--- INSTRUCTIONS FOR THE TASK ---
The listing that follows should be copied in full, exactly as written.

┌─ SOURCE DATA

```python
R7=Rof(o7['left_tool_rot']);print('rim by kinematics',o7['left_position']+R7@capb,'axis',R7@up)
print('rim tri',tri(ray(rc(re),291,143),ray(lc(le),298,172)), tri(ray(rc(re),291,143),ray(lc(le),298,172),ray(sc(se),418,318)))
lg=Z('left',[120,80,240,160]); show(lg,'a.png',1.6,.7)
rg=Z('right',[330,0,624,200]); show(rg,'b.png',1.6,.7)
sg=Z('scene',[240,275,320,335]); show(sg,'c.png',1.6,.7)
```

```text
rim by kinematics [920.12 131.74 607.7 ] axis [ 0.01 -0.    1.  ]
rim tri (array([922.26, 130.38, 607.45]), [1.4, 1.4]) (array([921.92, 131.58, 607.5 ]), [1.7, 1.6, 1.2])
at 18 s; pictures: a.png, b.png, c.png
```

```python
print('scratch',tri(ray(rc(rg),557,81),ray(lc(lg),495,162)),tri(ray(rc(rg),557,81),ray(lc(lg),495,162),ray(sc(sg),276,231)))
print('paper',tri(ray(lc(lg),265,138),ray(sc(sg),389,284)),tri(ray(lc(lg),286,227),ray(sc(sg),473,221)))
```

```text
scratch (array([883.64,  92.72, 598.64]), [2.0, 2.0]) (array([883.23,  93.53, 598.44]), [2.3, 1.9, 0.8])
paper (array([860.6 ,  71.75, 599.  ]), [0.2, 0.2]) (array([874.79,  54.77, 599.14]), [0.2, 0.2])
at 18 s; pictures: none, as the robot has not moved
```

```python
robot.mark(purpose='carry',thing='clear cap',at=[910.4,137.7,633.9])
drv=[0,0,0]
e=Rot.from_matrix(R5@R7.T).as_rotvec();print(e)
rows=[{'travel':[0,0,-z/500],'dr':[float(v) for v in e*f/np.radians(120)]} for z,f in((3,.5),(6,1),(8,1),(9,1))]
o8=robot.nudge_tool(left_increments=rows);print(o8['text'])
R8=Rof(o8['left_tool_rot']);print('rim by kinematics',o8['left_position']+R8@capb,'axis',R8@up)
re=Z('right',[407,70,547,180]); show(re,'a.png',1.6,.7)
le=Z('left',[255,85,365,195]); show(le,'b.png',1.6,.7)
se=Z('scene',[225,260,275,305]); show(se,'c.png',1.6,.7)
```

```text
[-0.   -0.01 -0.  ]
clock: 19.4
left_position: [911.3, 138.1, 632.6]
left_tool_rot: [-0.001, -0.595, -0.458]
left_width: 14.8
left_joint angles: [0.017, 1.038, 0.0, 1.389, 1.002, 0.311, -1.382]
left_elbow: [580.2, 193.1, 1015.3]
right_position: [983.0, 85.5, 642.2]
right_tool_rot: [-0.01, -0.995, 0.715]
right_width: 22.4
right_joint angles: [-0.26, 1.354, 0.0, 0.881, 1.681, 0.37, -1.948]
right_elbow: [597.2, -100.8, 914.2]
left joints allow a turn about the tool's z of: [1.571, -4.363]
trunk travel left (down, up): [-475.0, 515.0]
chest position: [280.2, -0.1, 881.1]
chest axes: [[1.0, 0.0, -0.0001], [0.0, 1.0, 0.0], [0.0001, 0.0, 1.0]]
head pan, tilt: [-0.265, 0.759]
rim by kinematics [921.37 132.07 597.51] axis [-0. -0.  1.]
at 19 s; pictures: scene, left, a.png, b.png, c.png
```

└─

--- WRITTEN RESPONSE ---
```python
R7=Rof(o7['left_tool_rot']);print('rim by kinematics',o7['left_position']+R7@capb,'axis',R7@up)
print('rim tri',tri(ray(rc(re),291,143),ray(lc(le),298,172)), tri(ray(rc(re),291,143),ray(lc(le),298,172),ray(sc(se),418,318)))
lg=Z('left',[120,80,240,160]); show(lg,'a.png',1.6,.7)
rg=Z('right',[330,0,624,200]); show(rg,'b.png',1.6,.7)
sg=Z('scene',[240,275,320,335]); show(sg,'c.png',1.6,.7)
```

```text
rim by kinematics [920.12 131.74 607.7 ] axis [ 0.01 -0.    1.  ]
rim tri (array([922.26, 130.38, 607.45]), [1.4, 1.4]) (array([921.92, 131.58, 607.5 ]), [1.7, 1.6, 1.2])
at 18 s; pictures: a.png, b.png, c.png
```

```python
print('scratch',tri(ray(rc(rg),557,81),ray(lc(lg),495,162)),tri(ray(rc(rg),557,81),ray(lc(lg),495,162),ray(sc(sg),276,231)))
print('paper',tri(ray(lc(lg),265,138),ray(sc(sg),389,284)),tri(ray(lc(lg),286,227),ray(sc(sg),473,221)))
```

```text
scratch (array([883.64,  92.72, 598.64]), [2.0, 2.0]) (array([883.23,  93.53, 598.44]), [2.3, 1.9, 0.8])
paper (array([860.6 ,  71.75, 599.  ]), [0.2, 0.2]) (array([874.79,  54.77, 599.14]), [0.2, 0.2])
at 18 s; pictures: none, as the robot has not moved
```

```python
robot.mark(purpose='carry',thing='clear cap',at=[910.4,137.7,633.9])
drv=[0,0,0]
e=Rot.from_matrix(R5@R7.T).as_rotvec();print(e)
rows=[{'travel':[0,0,-z/500],'dr':[float(v) for v in e*f/np.radians(120)]} for z,f in((3,.5),(6,1),(8,1),(9,1))]
o8=robot.nudge_tool(left_increments=rows);print(o8['text'])
R8=Rof(o8['left_tool_rot']);print('rim by kinematics',o8['left_position']+R8@capb,'axis',R8@up)
re=Z('right',[407,70,547,180]); show(re,'a.png',1.6,.7)
le=Z('left',[255,85,365,195]); show(le,'b.png',1.6,.7)
se=Z('scene',[225,260,275,305]); show(se,'c.png',1.6,.7)
```

```text
[-0.   -0.01 -0.  ]
clock: 19.4
left_position: [911.3, 138.1, 632.6]
left_tool_rot: [-0.001, -0.595, -0.458]
left_width: 14.8
left_joint angles: [0.017, 1.038, 0.0, 1.389, 1.002, 0.311, -1.382]
left_elbow: [580.2, 193.1, 1015.3]
right_position: [983.0, 85.5, 642.2]
right_tool_rot: [-0.01, -0.995, 0.715]
right_width: 22.4
right_joint angles: [-0.26, 1.354, 0.0, 0.881, 1.681, 0.37, -1.948]
right_elbow: [597.2, -100.8, 914.2]
left joints allow a turn about the tool's z of: [1.571, -4.363]
trunk travel left (down, up): [-475.0, 515.0]
chest position: [280.2, -0.1, 881.1]
chest axes: [[1.0, 0.0, -0.0001], [0.0, 1.0, 0.0], [0.0001, 0.0, 1.0]]
head pan, tilt: [-0.265, 0.759]
rim by kinematics [921.37 132.07 597.51] axis [-0. -0.  1.]
at 19 s; pictures: scene, left, a.png, b.png, c.png
```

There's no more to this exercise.